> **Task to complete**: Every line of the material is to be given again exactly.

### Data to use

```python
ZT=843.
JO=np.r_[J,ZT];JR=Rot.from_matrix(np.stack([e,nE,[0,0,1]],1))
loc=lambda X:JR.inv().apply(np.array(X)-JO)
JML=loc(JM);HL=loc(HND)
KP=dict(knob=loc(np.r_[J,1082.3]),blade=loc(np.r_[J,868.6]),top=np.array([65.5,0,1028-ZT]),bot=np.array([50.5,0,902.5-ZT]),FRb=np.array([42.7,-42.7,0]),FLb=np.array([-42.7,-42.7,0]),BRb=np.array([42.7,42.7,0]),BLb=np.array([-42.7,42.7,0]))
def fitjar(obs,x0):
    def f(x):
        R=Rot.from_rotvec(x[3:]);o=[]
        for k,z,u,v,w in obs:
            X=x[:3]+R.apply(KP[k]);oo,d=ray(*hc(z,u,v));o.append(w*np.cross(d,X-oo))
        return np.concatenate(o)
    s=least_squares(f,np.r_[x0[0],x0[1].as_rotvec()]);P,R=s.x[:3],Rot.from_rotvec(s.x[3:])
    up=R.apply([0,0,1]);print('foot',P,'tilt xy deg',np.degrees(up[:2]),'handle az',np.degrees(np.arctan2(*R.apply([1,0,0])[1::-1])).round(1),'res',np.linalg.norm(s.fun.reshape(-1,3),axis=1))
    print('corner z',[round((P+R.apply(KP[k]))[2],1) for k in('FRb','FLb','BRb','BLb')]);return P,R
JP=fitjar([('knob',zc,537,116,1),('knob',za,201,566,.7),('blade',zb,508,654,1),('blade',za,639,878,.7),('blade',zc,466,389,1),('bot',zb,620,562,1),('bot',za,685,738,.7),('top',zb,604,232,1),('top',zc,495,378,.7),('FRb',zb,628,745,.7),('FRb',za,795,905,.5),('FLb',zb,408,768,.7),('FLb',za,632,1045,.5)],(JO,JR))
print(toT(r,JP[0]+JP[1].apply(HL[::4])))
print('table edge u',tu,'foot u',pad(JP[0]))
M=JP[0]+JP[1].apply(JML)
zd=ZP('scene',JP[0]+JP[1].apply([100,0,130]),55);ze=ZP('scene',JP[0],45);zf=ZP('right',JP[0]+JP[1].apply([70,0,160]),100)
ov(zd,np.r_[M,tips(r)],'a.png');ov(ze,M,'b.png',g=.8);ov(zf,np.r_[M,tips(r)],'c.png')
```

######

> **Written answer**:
```python
ZT=843.
JO=np.r_[J,ZT];JR=Rot.from_matrix(np.stack([e,nE,[0,0,1]],1))
loc=lambda X:JR.inv().apply(np.array(X)-JO)
JML=loc(JM);HL=loc(HND)
KP=dict(knob=loc(np.r_[J,1082.3]),blade=loc(np.r_[J,868.6]),top=np.array([65.5,0,1028-ZT]),bot=np.array([50.5,0,902.5-ZT]),FRb=np.array([42.7,-42.7,0]),FLb=np.array([-42.7,-42.7,0]),BRb=np.array([42.7,42.7,0]),BLb=np.array([-42.7,42.7,0]))
def fitjar(obs,x0):
    def f(x):
        R=Rot.from_rotvec(x[3:]);o=[]
        for k,z,u,v,w in obs:
            X=x[:3]+R.apply(KP[k]);oo,d=ray(*hc(z,u,v));o.append(w*np.cross(d,X-oo))
        return np.concatenate(o)
    s=least_squares(f,np.r_[x0[0],x0[1].as_rotvec()]);P,R=s.x[:3],Rot.from_rotvec(s.x[3:])
    up=R.apply([0,0,1]);print('foot',P,'tilt xy deg',np.degrees(up[:2]),'handle az',np.degrees(np.arctan2(*R.apply([1,0,0])[1::-1])).round(1),'res',np.linalg.norm(s.fun.reshape(-1,3),axis=1))
    print('corner z',[round((P+R.apply(KP[k]))[2],1) for k in('FRb','FLb','BRb','BLb')]);return P,R
JP=fitjar([('knob',zc,537,116,1),('knob',za,201,566,.7),('blade',zb,508,654,1),('blade',za,639,878,.7),('blade',zc,466,389,1),('bot',zb,620,562,1),('bot',za,685,738,.7),('top',zb,604,232,1),('top',zc,495,378,.7),('FRb',zb,628,745,.7),('FRb',za,795,905,.5),('FLb',zb,408,768,.7),('FLb',za,632,1045,.5)],(JO,JR))
print(toT(r,JP[0]+JP[1].apply(HL[::4])))
print('table edge u',tu,'foot u',pad(JP[0]))
M=JP[0]+JP[1].apply(JML)
zd=ZP('scene',JP[0]+JP[1].apply([100,0,130]),55);ze=ZP('scene',JP[0],45);zf=ZP('right',JP[0]+JP[1].apply([70,0,160]),100)
ov(zd,np.r_[M,tips(r)],'a.png');ov(ze,M,'b.png',g=.8);ov(zf,np.r_[M,tips(r)],'c.png')
```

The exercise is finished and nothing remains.